The Pound gained against the Euro, but fell slightly against the US dollar in the foreign exchange market last week. The GBP/EUR rate moved up throughout the course of the week; from Monday’s open of 1.1426, reaching a high of 1.1568 late on Friday, to trade at 1.1518 at the close on Friday ; a good recovery from the week’s lowest point at 1.1364. The GBP/USD however fell throughout the week, from Monday’s open at 1.6441, down to 1.6356 by Friday, hitting a low of 1.6260. The main data events of the week from the UK saw PMI manufacturing and construction fall, from 51.4 to 49.1 and from 53.6 to 53.5 respectively. PMI services figures however, showed a slight improvement, with the level rising from 53.9 to 55.4. The Bank of England did meet during the week, but there was no change in either the base interest rate, or the asset purchase target; with the bank almost at an impasse in terms of policy. A rise in the base rate would be damaging to the housing market, and also economic growth, but any increase in asset purchasing could potentially stoke a rise in inflation.

The week ahead for the UK does contain plenty of high-level market data.

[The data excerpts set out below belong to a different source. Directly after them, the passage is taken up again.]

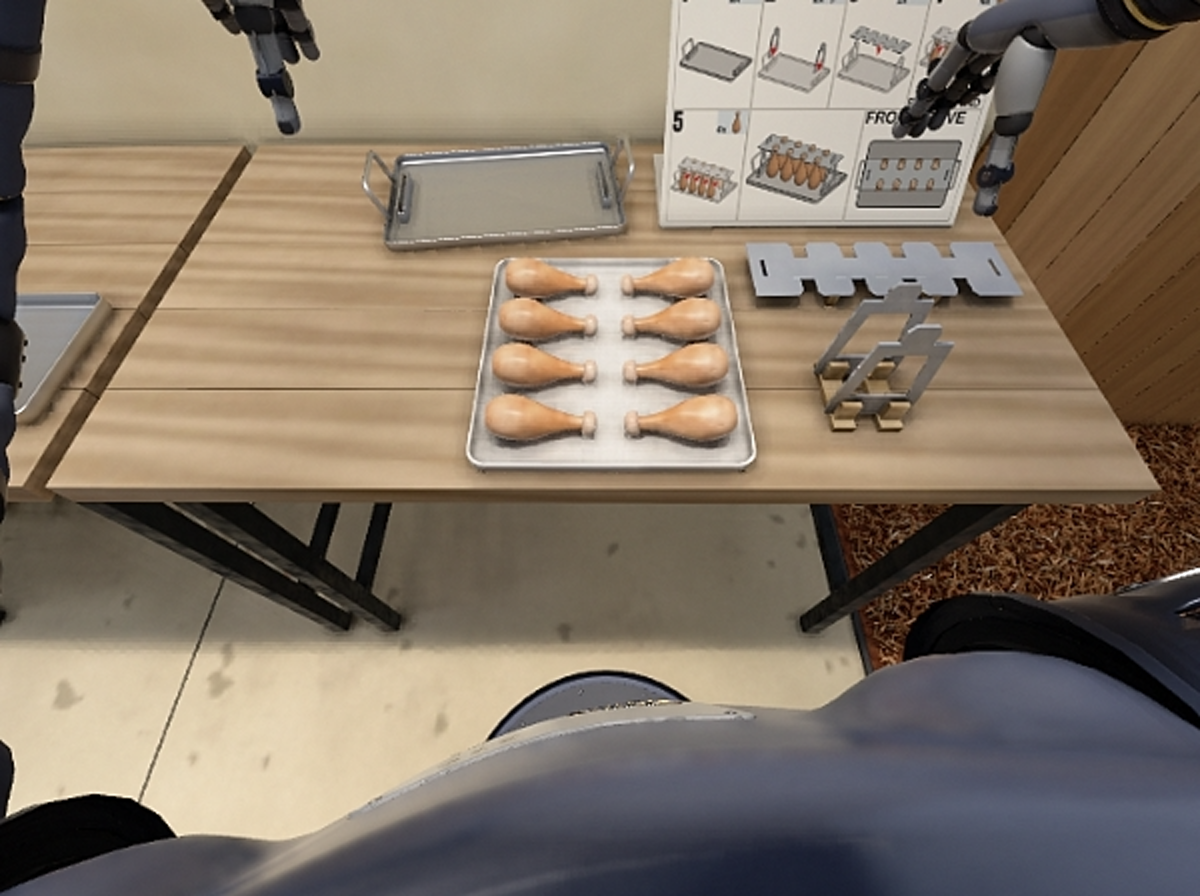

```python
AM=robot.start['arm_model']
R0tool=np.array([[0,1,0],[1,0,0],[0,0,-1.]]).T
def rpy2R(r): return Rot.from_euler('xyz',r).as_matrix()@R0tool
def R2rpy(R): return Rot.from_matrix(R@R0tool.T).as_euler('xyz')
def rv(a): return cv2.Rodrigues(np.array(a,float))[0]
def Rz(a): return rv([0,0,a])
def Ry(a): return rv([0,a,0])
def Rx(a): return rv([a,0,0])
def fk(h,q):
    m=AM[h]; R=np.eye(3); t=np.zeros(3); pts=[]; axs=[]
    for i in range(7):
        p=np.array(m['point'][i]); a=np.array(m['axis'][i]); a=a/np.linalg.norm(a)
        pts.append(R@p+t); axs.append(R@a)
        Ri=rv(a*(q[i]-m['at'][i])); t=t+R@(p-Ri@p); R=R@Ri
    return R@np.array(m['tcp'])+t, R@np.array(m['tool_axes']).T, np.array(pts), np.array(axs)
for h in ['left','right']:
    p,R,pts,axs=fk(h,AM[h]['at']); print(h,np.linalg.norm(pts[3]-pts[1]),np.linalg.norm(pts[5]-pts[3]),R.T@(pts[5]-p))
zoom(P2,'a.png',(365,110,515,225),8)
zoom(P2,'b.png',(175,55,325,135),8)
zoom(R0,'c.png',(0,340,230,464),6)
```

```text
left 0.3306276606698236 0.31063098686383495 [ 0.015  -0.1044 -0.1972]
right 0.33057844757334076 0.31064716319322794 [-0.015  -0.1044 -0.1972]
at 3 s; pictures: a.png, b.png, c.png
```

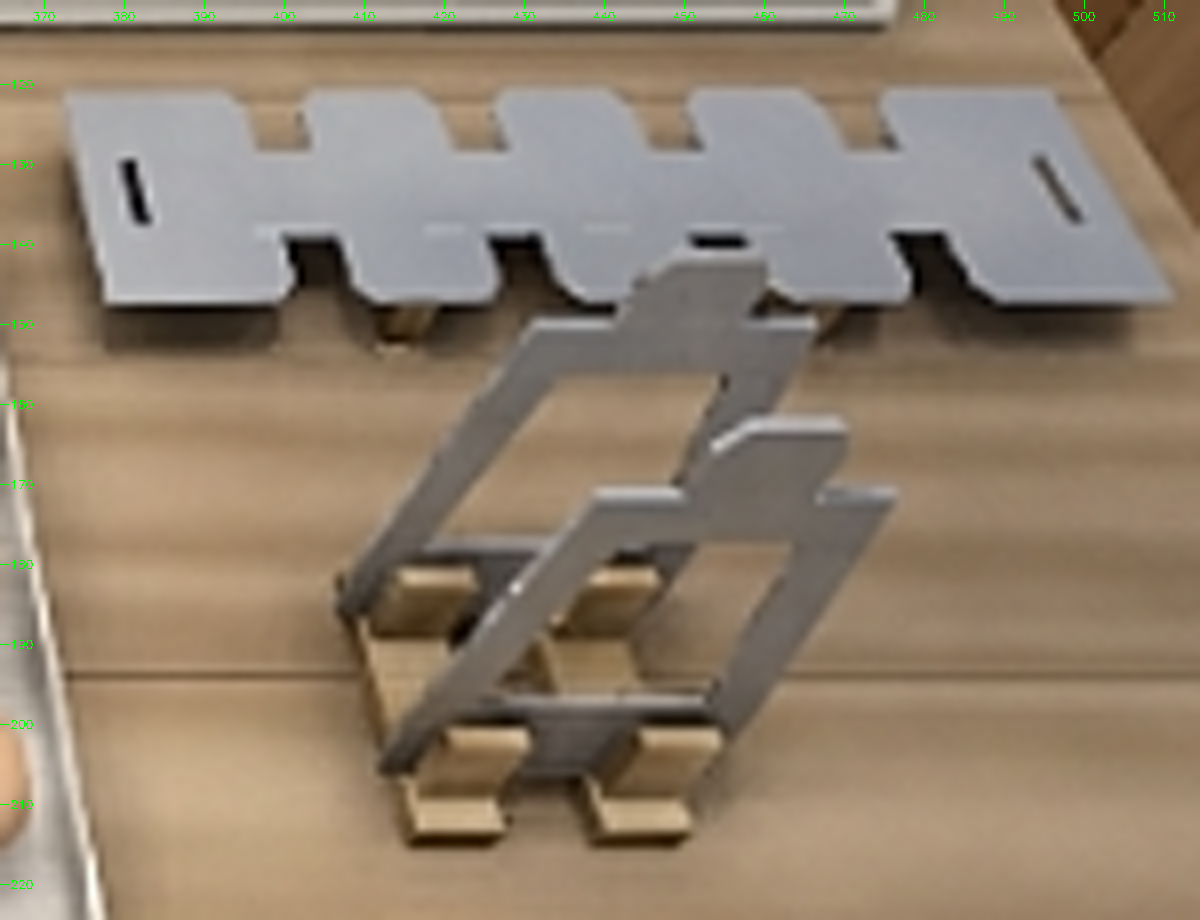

Tuesday will see the release of July’s GDP estimate from the NIESR, and the market is not expecting any drastic jumps in growth; with any sort of positive figure set to be considered acceptable. There will also be figures released for industrial and manufacturing production on Tuesday, along with the latest view of the UK’s trade balance, with the market forecast for the negative trade deficit to decrease slightly, which could be positive for the Pound. Wednesday will see the release of nationwide consumer confidence figures, and also the Bank of England’s inflation report, with both events having the potential to move the currency exchange markets. With stock markets falling through the back end of last week, and riots across North London this weekend, consumer confidence may be affected, and could reflect negatively on the currency. A rise in inflation will not be welcome either, with the central bank almost having their hands ties in terms of policy.

The Euro fell across the week, amid news that Italy and Spain will require intervention from the ECB to try and raise extra capital through bond sales. The single currency fell against the US Dollar, the EUR/USD exchange rate dropping from Monday’s open of 1.4388 down to 1.4210 on Friday, with the week’s lowest point at 1.4054. The week’s economic events were not beneficial to the currency, with Euro-zone retail sales falling annually from 6.2% down to 5.9%, and the ECB keeping interest rates on hold. The accompanying press conference to the decision confirmed the stories that had been circulating in regards to the central bank purchasing securities to offset losses suffered in the markets, and this morning has seen that the ECB are focusing efforts on Spanish and Italian securities, with those two nations the most susceptible to default, along the same lines as Greece.

This week will see the European docket release some potentially market moving-data. Tuesday’s German trade balance figures could affect the currency, but with the nation renowned for its strong manufacturing industry, and high export levels it is more than likely we will see a positive result. Wednesday’s focus will turn to CPI (inflation) figures from Germany, with rate-hawks watching closely for any signs of increased price growth, which would give the green light for the ECB to implement another rate rise before the end of the year; which many analysts expect to happen. Thursday will see the release of the ECB’s monthly report for August, which will be closely watched for any shift in rhetoric, and the bank’s predictions for growth and inflation in the coming months. If there is any shift towards a rate hike before the turn of the year, expect to see the Euro appreciate despite the fact the ECB are actively involved in the bond markets to try and stabilise things.

The US Dollar clearly benefited from its safe-haven status last week, despite the last-minute rush to pass through a bill to prevent the nation defaulting. As European stock markets crashed, and the ECB had to intervene into buying securities, the US Dollar benefited, and started gaining across the board. Aside from congress passing the bill to raise the debt ceiling, it was mixed picture in terms of economic data, with ISM manufacturing for July falling, from 55.3 to 50.9, the ADP employment report showing a drop from the previous month’s level of 157,000 jobs added, down to 114,000. Friday finished on appositive note though, with non-farm payroll figures showing a sharp increase for the month, up to 117,000 from 46,000, and the overall US unemployment rate falling from 9.2% to 9.1%.

The week ahead is not data-heavy for the US, but has some very influential data. Following ratings agency Standard & poor’s cutting the US’s credit rating from AAA to AA+ over the weekend; the market will be watching to see how the nation responds. Tuesday will see the Federal Reserve’s interest rate decision meeting, and analyst’s will be hanging on to every word from Fed Chairman Ben Bernanke, for any indication into the current situation and future policy, with many market experts talking up the possibility of more quantitative easing at the start of next year. Wednesday will see the releases of the US’s monthly budget statement, with the week rounding off on Friday with Advance retail sales figures, and the University of Michigan confidence survey.